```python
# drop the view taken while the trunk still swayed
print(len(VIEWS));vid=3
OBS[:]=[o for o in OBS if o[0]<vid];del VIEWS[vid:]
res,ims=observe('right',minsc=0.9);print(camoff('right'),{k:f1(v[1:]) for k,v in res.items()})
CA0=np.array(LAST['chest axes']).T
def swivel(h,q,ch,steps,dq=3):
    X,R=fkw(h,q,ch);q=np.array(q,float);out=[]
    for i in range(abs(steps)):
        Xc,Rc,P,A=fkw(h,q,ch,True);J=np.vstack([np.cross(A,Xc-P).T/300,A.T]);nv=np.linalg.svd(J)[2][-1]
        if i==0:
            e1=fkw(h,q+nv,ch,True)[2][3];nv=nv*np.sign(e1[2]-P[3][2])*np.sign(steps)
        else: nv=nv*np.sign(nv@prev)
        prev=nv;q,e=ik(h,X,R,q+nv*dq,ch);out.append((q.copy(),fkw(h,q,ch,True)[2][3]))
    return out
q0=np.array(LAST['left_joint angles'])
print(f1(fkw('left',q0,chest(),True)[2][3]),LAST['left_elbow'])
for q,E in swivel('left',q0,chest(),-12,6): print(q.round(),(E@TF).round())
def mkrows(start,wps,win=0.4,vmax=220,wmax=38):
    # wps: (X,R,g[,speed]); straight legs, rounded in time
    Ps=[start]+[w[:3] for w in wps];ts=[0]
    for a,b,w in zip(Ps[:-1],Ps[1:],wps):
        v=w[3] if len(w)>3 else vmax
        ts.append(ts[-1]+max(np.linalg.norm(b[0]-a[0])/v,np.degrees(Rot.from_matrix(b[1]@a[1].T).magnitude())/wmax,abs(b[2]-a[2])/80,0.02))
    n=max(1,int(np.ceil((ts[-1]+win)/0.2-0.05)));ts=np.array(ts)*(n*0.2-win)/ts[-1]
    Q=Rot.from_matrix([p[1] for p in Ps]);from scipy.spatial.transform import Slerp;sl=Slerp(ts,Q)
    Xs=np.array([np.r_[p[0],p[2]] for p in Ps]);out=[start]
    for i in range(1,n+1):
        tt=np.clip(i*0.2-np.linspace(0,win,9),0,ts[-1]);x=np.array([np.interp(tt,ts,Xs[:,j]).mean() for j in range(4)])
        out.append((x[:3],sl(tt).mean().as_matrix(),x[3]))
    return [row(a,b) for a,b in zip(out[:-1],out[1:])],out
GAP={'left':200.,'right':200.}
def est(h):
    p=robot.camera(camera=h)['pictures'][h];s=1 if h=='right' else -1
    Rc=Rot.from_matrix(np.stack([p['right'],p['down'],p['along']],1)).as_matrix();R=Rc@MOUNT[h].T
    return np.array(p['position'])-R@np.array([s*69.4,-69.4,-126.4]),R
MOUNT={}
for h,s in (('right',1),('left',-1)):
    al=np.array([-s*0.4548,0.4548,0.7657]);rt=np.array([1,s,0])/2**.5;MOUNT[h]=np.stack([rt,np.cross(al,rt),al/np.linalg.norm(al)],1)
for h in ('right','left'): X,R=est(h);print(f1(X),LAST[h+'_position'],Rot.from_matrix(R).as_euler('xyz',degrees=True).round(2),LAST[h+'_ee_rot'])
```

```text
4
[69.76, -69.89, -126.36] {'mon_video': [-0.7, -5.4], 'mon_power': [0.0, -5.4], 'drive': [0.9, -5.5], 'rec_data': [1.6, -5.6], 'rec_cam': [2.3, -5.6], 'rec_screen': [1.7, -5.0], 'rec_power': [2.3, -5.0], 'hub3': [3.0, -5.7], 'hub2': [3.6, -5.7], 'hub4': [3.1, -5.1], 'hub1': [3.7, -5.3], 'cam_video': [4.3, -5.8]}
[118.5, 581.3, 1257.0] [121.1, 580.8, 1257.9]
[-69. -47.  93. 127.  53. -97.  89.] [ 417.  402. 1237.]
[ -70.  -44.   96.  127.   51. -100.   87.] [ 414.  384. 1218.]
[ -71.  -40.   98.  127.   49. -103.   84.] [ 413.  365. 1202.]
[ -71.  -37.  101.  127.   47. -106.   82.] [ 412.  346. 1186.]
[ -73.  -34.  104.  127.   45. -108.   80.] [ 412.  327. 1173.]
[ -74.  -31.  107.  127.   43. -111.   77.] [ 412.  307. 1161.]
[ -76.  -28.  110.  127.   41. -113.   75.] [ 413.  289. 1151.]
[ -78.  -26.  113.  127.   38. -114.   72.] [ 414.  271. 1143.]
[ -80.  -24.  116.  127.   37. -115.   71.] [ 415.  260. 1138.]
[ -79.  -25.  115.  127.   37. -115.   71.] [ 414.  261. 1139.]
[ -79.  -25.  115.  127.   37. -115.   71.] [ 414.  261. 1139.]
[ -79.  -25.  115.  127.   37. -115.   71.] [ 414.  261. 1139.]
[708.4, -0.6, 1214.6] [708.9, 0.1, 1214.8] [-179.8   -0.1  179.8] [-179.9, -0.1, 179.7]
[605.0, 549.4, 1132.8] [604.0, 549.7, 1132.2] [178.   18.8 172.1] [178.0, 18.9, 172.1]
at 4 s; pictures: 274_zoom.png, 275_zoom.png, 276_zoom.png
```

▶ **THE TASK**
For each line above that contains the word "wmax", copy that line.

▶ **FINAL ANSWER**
def mkrows(start,wps,win=0.4,vmax=220,wmax=38):
        ts.append(ts[-1]+max(np.linalg.norm(b[0]-a[0])/v,np.degrees(Rot.from_matrix(b[1]@a[1].T).magnitude())/wmax,abs(b[2]-a[2])/80,0.02))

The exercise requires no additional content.